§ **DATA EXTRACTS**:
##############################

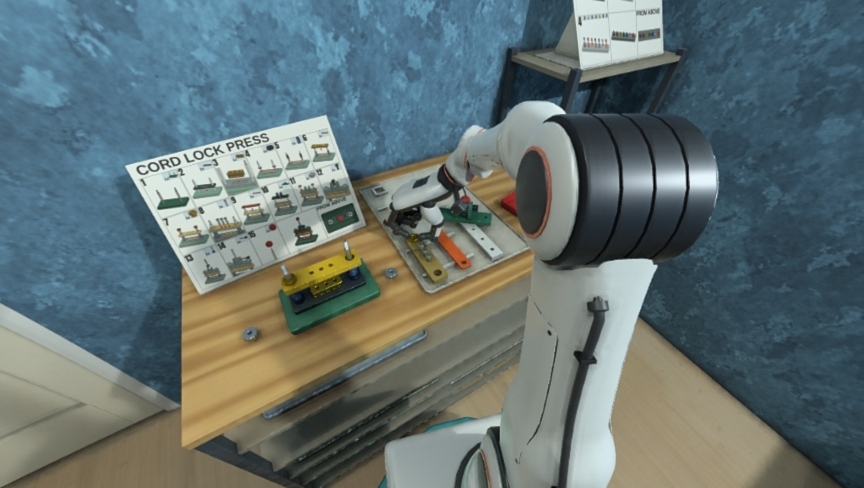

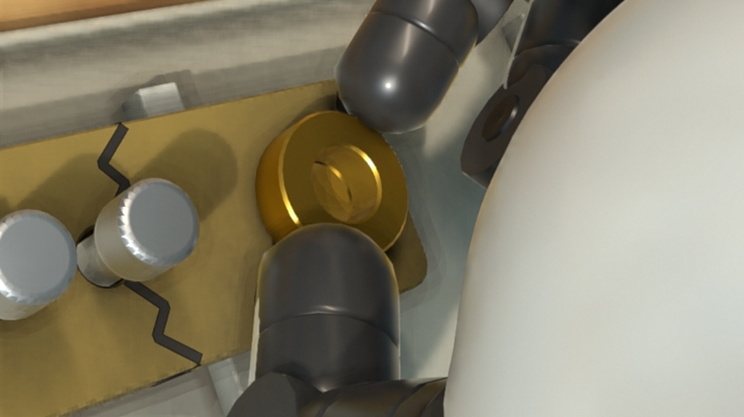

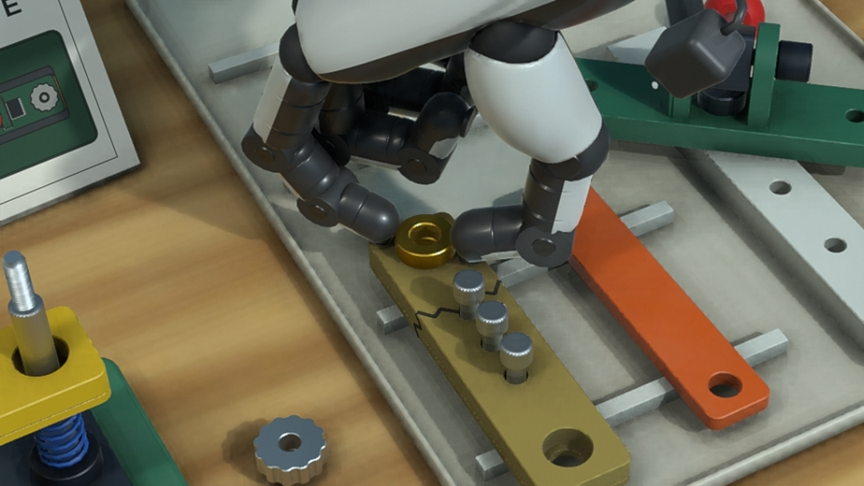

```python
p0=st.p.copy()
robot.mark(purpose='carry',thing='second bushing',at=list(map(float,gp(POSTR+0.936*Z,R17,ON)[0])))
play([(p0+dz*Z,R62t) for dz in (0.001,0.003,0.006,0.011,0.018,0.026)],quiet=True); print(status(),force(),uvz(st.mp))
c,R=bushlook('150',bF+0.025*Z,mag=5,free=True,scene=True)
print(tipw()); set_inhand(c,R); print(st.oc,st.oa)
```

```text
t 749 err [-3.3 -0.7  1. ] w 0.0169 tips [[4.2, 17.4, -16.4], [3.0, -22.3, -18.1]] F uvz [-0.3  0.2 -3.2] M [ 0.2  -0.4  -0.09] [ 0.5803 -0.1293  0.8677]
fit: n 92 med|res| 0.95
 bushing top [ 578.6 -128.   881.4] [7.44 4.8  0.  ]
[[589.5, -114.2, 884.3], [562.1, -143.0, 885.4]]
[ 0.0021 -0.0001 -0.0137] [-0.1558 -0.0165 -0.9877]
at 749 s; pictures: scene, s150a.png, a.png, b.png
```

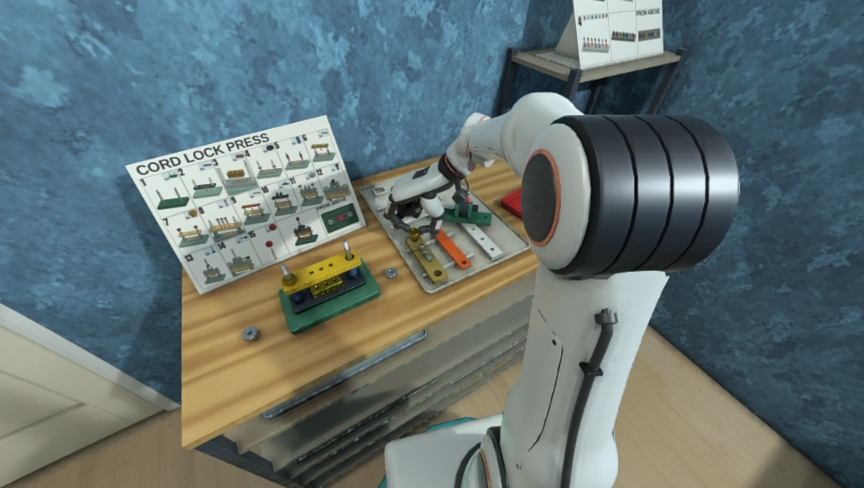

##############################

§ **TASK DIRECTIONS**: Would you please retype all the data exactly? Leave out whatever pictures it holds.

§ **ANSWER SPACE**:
```python
p0=st.p.copy()
robot.mark(purpose='carry',thing='second bushing',at=list(map(float,gp(POSTR+0.936*Z,R17,ON)[0])))
play([(p0+dz*Z,R62t) for dz in (0.001,0.003,0.006,0.011,0.018,0.026)],quiet=True); print(status(),force(),uvz(st.mp))
c,R=bushlook('150',bF+0.025*Z,mag=5,free=True,scene=True)
print(tipw()); set_inhand(c,R); print(st.oc,st.oa)
```

```text
t 749 err [-3.3 -0.7  1. ] w 0.0169 tips [[4.2, 17.4, -16.4], [3.0, -22.3, -18.1]] F uvz [-0.3  0.2 -3.2] M [ 0.2  -0.4  -0.09] [ 0.5803 -0.1293  0.8677]
fit: n 92 med|res| 0.95
 bushing top [ 578.6 -128.   881.4] [7.44 4.8  0.  ]
[[589.5, -114.2, 884.3], [562.1, -143.0, 885.4]]
[ 0.0021 -0.0001 -0.0137] [-0.1558 -0.0165 -0.9877]
at 749 s; pictures: scene, s150a.png, a.png, b.png
```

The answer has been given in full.